Rimonte di Champions. Era l’andata delle semifinali: Bayern-Real da 0-1 a 2-1 a 2-2. Capita, fra squadre che non muoiono mai. La partita è stata tattica e mossa a seconda delle fasi, delle esigenze: e dei gusti, ma sì. Per una ventina di minuti, catenaccio del Carletto. Dicono «bloque bajo», a Madrid: contenti loro. Lunin salva su Sané, gli opliti spingono. Naturalmente, segnano i Blancos. Kroos indovina un passaggio che coinvolge lo spazio, l’errore di Kim, il movimento di Vinicius. A Coverciano tutti in piedi.

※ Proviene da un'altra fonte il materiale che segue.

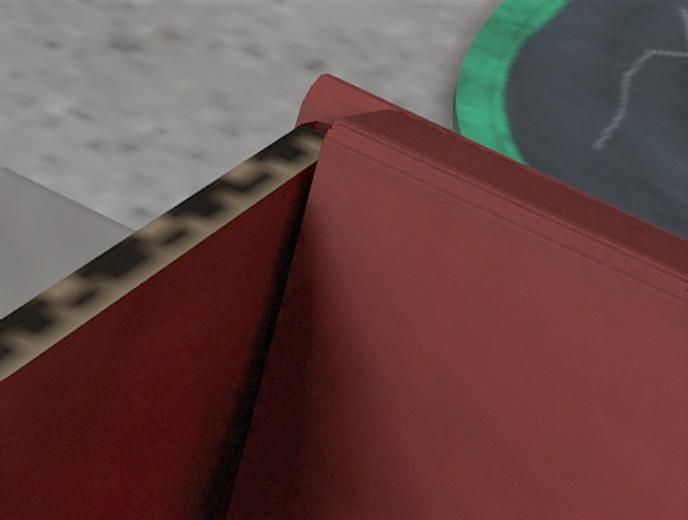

Il Bayern ha il centravanti, Kane. Il Real no: supplisce con l’agilità di Rodrygo e Vinicius. Anche per questo, o contropiede o avanzamento coatto dei reparti, con relativi rischi di coltellate alla schiena. Difatti. Alla ripresa, Tuchel toglie Goretzka, sguinzaglia Guerreiro (a sinistra) e sposta Sané a destra. Bellingham gigioneggia, potrebbe raddoppiare Kroos, ma nel giro di 3’ scoppia la rivoluzione: il pari nasce da un’iniziativa di Laimer, osso perpetuo, e trova in Sané la lecca che serve. Poi Muller smarca Musiala. Il cucciolo, in crescita, costringe Lucas Vazquez, che terzino non è, a un rigore «muy claro», trasformato da Hurrikane.
«Muy claro» è anche il penalty che Kim, disastroso rimpiazzo di De Ligt, commette su Rodrygo, palla c’è-palla non c’è. Tocca a Vinicius: non si può dire che gli scappi il bisturi. Gli era scivolato poco prima: smarcato da Modric, badante di Kroos, e murato dal corpaccione di Neuer.
Guizzo di Gnabry a parte, la coda declina sazia, gli uni aggrappati agli altri. Si decide al Bernabeu. Confermo il mio 55% pro Madrid, ma il Bayern fra casa e trasferta macina sempre. Carlitos se lo legò al dito, l’esonero. Ignaro di un vecchio detto: quando le cose vanno bene, il figlio e il genero dell’allenatore sono il vice e il nutrizionista. Quando vanno male, il vice e il nutrizionista «ritornano» il figlio e il genero dell’allenatore. Non solo da noi. Anche in Baviera.